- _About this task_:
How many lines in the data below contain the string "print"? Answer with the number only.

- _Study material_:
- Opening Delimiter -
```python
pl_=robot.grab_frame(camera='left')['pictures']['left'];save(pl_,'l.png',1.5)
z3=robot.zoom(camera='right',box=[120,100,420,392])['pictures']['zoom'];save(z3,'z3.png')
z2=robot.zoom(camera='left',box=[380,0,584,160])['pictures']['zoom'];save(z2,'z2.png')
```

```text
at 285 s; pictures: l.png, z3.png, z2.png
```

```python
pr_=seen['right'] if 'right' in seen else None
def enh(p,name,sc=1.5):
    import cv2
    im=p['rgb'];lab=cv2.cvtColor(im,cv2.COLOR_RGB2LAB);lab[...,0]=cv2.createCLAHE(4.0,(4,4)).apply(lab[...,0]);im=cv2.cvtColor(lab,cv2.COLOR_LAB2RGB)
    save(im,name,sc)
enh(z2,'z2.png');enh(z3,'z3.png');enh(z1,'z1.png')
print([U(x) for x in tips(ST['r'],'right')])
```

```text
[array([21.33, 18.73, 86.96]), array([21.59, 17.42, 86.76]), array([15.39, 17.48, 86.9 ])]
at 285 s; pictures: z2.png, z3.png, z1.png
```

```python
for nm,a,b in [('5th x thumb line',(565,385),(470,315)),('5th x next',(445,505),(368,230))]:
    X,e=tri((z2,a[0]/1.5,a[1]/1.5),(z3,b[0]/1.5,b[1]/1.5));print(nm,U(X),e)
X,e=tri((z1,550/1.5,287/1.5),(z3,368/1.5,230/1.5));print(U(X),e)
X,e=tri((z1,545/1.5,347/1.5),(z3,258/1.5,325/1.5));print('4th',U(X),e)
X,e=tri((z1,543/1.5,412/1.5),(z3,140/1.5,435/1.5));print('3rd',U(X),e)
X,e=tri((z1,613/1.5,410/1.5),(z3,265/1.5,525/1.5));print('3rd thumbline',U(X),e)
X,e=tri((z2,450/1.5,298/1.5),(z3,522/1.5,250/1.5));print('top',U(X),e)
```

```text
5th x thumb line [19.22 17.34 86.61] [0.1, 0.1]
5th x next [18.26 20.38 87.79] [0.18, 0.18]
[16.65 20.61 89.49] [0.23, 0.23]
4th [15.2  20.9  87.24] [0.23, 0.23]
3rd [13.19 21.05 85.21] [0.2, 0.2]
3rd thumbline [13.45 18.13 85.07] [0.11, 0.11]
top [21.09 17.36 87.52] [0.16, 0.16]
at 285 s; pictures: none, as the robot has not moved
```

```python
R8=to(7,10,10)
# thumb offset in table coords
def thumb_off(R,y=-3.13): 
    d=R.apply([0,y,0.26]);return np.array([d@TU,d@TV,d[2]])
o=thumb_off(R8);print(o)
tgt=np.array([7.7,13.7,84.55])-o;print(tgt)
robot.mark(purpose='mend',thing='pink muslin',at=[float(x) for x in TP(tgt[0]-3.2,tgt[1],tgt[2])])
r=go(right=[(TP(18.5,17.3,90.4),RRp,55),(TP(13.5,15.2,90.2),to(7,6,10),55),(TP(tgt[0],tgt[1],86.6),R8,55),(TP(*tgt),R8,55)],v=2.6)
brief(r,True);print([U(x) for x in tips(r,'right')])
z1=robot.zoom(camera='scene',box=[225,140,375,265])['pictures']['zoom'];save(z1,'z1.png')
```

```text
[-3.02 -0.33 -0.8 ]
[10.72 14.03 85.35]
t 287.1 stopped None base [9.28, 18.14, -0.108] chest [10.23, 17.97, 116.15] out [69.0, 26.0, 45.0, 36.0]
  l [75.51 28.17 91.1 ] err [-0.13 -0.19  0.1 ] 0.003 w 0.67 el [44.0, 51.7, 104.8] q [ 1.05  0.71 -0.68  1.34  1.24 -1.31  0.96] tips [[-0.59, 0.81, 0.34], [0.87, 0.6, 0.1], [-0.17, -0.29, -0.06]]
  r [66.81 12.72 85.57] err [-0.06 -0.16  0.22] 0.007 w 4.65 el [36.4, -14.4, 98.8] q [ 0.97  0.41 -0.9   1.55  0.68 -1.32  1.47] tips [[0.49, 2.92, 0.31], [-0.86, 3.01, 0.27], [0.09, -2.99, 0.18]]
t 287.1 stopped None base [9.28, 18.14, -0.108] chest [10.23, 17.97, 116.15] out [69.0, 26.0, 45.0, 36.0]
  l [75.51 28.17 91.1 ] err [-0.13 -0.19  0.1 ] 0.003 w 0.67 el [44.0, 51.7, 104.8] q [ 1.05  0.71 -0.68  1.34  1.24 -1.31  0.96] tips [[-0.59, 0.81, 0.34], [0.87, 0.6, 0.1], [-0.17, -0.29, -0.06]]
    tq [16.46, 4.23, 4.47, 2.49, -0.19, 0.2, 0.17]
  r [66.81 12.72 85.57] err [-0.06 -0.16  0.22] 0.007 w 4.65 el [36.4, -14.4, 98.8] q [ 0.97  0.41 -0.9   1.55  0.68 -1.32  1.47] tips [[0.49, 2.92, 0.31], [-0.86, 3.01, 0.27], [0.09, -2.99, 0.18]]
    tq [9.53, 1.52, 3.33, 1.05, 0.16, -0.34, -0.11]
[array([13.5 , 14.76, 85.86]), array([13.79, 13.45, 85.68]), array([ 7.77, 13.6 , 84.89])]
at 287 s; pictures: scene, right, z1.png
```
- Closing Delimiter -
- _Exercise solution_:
10